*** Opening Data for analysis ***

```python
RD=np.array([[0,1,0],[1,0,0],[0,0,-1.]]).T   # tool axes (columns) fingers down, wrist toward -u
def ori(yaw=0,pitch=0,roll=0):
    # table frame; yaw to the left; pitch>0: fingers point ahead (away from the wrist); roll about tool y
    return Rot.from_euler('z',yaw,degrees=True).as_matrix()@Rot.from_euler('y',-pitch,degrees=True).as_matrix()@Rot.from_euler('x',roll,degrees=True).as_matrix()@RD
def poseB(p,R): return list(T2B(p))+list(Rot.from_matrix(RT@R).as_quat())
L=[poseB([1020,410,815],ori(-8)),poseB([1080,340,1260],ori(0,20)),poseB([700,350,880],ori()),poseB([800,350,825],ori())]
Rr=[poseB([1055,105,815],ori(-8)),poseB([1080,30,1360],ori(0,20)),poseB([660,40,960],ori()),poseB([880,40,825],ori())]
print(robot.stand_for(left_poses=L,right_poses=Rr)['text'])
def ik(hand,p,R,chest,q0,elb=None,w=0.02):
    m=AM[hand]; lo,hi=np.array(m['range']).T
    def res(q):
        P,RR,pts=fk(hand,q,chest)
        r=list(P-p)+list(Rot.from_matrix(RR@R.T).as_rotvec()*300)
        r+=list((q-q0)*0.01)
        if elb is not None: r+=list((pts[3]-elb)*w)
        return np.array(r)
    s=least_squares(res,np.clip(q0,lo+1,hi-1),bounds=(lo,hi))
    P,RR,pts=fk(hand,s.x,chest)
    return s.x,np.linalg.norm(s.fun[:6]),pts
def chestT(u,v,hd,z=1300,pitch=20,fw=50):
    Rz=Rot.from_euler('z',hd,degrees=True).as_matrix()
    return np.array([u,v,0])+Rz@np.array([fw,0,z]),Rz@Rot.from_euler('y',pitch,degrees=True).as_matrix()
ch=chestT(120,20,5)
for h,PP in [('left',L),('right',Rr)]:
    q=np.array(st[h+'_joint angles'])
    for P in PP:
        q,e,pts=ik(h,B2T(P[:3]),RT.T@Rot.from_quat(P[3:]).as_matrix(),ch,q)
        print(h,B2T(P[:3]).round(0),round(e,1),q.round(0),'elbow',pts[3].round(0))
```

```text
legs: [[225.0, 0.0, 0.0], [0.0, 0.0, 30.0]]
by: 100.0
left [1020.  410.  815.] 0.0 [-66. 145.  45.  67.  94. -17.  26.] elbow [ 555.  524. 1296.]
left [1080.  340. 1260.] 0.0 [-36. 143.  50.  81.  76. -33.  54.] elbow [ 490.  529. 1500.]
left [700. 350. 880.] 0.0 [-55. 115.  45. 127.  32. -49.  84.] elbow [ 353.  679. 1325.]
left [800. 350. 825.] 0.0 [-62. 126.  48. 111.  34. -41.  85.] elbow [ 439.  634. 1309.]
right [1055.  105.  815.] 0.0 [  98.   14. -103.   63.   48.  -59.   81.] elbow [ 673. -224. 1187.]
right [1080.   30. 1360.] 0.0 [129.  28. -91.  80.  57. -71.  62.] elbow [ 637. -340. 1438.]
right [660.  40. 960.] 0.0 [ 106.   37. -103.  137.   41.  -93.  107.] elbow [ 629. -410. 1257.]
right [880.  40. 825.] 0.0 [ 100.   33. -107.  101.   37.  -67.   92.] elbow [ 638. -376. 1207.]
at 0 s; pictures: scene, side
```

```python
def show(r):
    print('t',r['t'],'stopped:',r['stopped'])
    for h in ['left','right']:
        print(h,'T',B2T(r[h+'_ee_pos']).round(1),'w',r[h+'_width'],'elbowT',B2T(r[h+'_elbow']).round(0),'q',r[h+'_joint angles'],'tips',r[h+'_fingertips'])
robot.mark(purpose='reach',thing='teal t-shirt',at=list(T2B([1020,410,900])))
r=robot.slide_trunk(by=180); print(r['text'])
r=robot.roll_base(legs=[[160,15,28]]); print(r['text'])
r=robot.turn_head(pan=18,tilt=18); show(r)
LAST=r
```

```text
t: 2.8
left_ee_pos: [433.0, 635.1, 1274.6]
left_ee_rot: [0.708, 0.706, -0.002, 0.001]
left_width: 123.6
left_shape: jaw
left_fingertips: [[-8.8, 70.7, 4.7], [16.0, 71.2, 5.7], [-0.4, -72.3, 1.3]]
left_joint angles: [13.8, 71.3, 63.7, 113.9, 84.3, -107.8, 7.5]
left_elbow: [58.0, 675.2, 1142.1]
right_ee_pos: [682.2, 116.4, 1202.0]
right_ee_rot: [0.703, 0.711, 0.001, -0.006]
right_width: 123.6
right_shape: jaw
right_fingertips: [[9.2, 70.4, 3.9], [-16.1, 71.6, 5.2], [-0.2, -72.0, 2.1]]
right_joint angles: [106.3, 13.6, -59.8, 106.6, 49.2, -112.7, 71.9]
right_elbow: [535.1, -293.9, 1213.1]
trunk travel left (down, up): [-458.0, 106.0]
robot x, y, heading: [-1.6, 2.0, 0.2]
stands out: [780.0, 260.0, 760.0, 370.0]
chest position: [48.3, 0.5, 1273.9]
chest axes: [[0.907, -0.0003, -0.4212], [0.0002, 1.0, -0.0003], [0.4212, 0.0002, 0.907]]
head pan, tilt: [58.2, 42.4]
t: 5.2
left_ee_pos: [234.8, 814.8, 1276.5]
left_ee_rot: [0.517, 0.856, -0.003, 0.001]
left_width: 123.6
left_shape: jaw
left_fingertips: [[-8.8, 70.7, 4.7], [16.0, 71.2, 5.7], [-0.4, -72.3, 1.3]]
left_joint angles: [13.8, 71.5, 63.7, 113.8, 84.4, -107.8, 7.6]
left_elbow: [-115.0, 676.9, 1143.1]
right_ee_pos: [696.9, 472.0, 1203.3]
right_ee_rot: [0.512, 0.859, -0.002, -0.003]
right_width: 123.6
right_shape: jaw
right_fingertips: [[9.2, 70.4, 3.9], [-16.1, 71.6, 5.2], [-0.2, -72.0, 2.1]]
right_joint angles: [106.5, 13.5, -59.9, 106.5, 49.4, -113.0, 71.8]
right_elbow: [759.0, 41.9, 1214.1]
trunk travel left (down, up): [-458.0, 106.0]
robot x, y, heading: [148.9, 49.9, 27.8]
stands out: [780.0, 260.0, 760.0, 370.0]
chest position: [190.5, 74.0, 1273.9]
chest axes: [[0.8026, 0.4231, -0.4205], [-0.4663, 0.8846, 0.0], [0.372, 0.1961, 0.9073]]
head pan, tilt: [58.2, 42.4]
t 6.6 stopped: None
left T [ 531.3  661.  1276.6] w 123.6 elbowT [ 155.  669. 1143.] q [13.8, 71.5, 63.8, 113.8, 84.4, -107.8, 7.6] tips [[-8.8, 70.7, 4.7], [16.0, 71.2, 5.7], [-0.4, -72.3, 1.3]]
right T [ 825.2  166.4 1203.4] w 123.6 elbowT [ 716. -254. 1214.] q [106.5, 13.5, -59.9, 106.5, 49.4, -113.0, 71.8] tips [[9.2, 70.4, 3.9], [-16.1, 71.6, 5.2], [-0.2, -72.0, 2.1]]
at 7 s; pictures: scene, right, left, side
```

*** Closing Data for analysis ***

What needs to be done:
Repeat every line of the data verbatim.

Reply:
```python
RD=np.array([[0,1,0],[1,0,0],[0,0,-1.]]).T   # tool axes (columns) fingers down, wrist toward -u
def ori(yaw=0,pitch=0,roll=0):
    # table frame; yaw to the left; pitch>0: fingers point ahead (away from the wrist); roll about tool y
    return Rot.from_euler('z',yaw,degrees=True).as_matrix()@Rot.from_euler('y',-pitch,degrees=True).as_matrix()@Rot.from_euler('x',roll,degrees=True).as_matrix()@RD
def poseB(p,R): return list(T2B(p))+list(Rot.from_matrix(RT@R).as_quat())
L=[poseB([1020,410,815],ori(-8)),poseB([1080,340,1260],ori(0,20)),poseB([700,350,880],ori()),poseB([800,350,825],ori())]
Rr=[poseB([1055,105,815],ori(-8)),poseB([1080,30,1360],ori(0,20)),poseB([660,40,960],ori()),poseB([880,40,825],ori())]
print(robot.stand_for(left_poses=L,right_poses=Rr)['text'])
def ik(hand,p,R,chest,q0,elb=None,w=0.02):
    m=AM[hand]; lo,hi=np.array(m['range']).T
    def res(q):
        P,RR,pts=fk(hand,q,chest)
        r=list(P-p)+list(Rot.from_matrix(RR@R.T).as_rotvec()*300)
        r+=list((q-q0)*0.01)
        if elb is not None: r+=list((pts[3]-elb)*w)
        return np.array(r)
    s=least_squares(res,np.clip(q0,lo+1,hi-1),bounds=(lo,hi))
    P,RR,pts=fk(hand,s.x,chest)
    return s.x,np.linalg.norm(s.fun[:6]),pts
def chestT(u,v,hd,z=1300,pitch=20,fw=50):
    Rz=Rot.from_euler('z',hd,degrees=True).as_matrix()
    return np.array([u,v,0])+Rz@np.array([fw,0,z]),Rz@Rot.from_euler('y',pitch,degrees=True).as_matrix()
ch=chestT(120,20,5)
for h,PP in [('left',L),('right',Rr)]:
    q=np.array(st[h+'_joint angles'])
    for P in PP:
        q,e,pts=ik(h,B2T(P[:3]),RT.T@Rot.from_quat(P[3:]).as_matrix(),ch,q)
        print(h,B2T(P[:3]).round(0),round(e,1),q.round(0),'elbow',pts[3].round(0))
```

```text
legs: [[225.0, 0.0, 0.0], [0.0, 0.0, 30.0]]
by: 100.0
left [1020.  410.  815.] 0.0 [-66. 145.  45.  67.  94. -17.  26.] elbow [ 555.  524. 1296.]
left [1080.  340. 1260.] 0.0 [-36. 143.  50.  81.  76. -33.  54.] elbow [ 490.  529. 1500.]
left [700. 350. 880.] 0.0 [-55. 115.  45. 127.  32. -49.  84.] elbow [ 353.  679. 1325.]
left [800. 350. 825.] 0.0 [-62. 126.  48. 111.  34. -41.  85.] elbow [ 439.  634. 1309.]
right [1055.  105.  815.] 0.0 [  98.   14. -103.   63.   48.  -59.   81.] elbow [ 673. -224. 1187.]
right [1080.   30. 1360.] 0.0 [129.  28. -91.  80.  57. -71.  62.] elbow [ 637. -340. 1438.]
right [660.  40. 960.] 0.0 [ 106.   37. -103.  137.   41.  -93.  107.] elbow [ 629. -410. 1257.]
right [880.  40. 825.] 0.0 [ 100.   33. -107.  101.   37.  -67.   92.] elbow [ 638. -376. 1207.]
at 0 s; pictures: scene, side
```

```python
def show(r):
    print('t',r['t'],'stopped:',r['stopped'])
    for h in ['left','right']:
        print(h,'T',B2T(r[h+'_ee_pos']).round(1),'w',r[h+'_width'],'elbowT',B2T(r[h+'_elbow']).round(0),'q',r[h+'_joint angles'],'tips',r[h+'_fingertips'])
robot.mark(purpose='reach',thing='teal t-shirt',at=list(T2B([1020,410,900])))
r=robot.slide_trunk(by=180); print(r['text'])
r=robot.roll_base(legs=[[160,15,28]]); print(r['text'])
r=robot.turn_head(pan=18,tilt=18); show(r)
LAST=r
```

```text
t: 2.8
left_ee_pos: [433.0, 635.1, 1274.6]
left_ee_rot: [0.708, 0.706, -0.002, 0.001]
left_width: 123.6
left_shape: jaw
left_fingertips: [[-8.8, 70.7, 4.7], [16.0, 71.2, 5.7], [-0.4, -72.3, 1.3]]
left_joint angles: [13.8, 71.3, 63.7, 113.9, 84.3, -107.8, 7.5]
left_elbow: [58.0, 675.2, 1142.1]
right_ee_pos: [682.2, 116.4, 1202.0]
right_ee_rot: [0.703, 0.711, 0.001, -0.006]
right_width: 123.6
right_shape: jaw
right_fingertips: [[9.2, 70.4, 3.9], [-16.1, 71.6, 5.2], [-0.2, -72.0, 2.1]]
right_joint angles: [106.3, 13.6, -59.8, 106.6, 49.2, -112.7, 71.9]
right_elbow: [535.1, -293.9, 1213.1]
trunk travel left (down, up): [-458.0, 106.0]
robot x, y, heading: [-1.6, 2.0, 0.2]
stands out: [780.0, 260.0, 760.0, 370.0]
chest position: [48.3, 0.5, 1273.9]
chest axes: [[0.907, -0.0003, -0.4212], [0.0002, 1.0, -0.0003], [0.4212, 0.0002, 0.907]]
head pan, tilt: [58.2, 42.4]
t: 5.2
left_ee_pos: [234.8, 814.8, 1276.5]
left_ee_rot: [0.517, 0.856, -0.003, 0.001]
left_width: 123.6
left_shape: jaw
left_fingertips: [[-8.8, 70.7, 4.7], [16.0, 71.2, 5.7], [-0.4, -72.3, 1.3]]
left_joint angles: [13.8, 71.5, 63.7, 113.8, 84.4, -107.8, 7.6]
left_elbow: [-115.0, 676.9, 1143.1]
right_ee_pos: [696.9, 472.0, 1203.3]
right_ee_rot: [0.512, 0.859, -0.002, -0.003]
right_width: 123.6
right_shape: jaw
right_fingertips: [[9.2, 70.4, 3.9], [-16.1, 71.6, 5.2], [-0.2, -72.0, 2.1]]
right_joint angles: [106.5, 13.5, -59.9, 106.5, 49.4, -113.0, 71.8]
right_elbow: [759.0, 41.9, 1214.1]
trunk travel left (down, up): [-458.0, 106.0]
robot x, y, heading: [148.9, 49.9, 27.8]
stands out: [780.0, 260.0, 760.0, 370.0]
chest position: [190.5, 74.0, 1273.9]
chest axes: [[0.8026, 0.4231, -0.4205], [-0.4663, 0.8846, 0.0], [0.372, 0.1961, 0.9073]]
head pan, tilt: [58.2, 42.4]
t 6.6 stopped: None
left T [ 531.3  661.  1276.6] w 123.6 elbowT [ 155.  669. 1143.] q [13.8, 71.5, 63.8, 113.8, 84.4, -107.8, 7.6] tips [[-8.8, 70.7, 4.7], [16.0, 71.2, 5.7], [-0.4, -72.3, 1.3]]
right T [ 825.2  166.4 1203.4] w 123.6 elbowT [ 716. -254. 1214.] q [106.5, 13.5, -59.9, 106.5, 49.4, -113.0, 71.8] tips [[9.2, 70.4, 3.9], [-16.1, 71.6, 5.2], [-0.2, -72.0, 2.1]]
at 7 s; pictures: scene, right, left, side
```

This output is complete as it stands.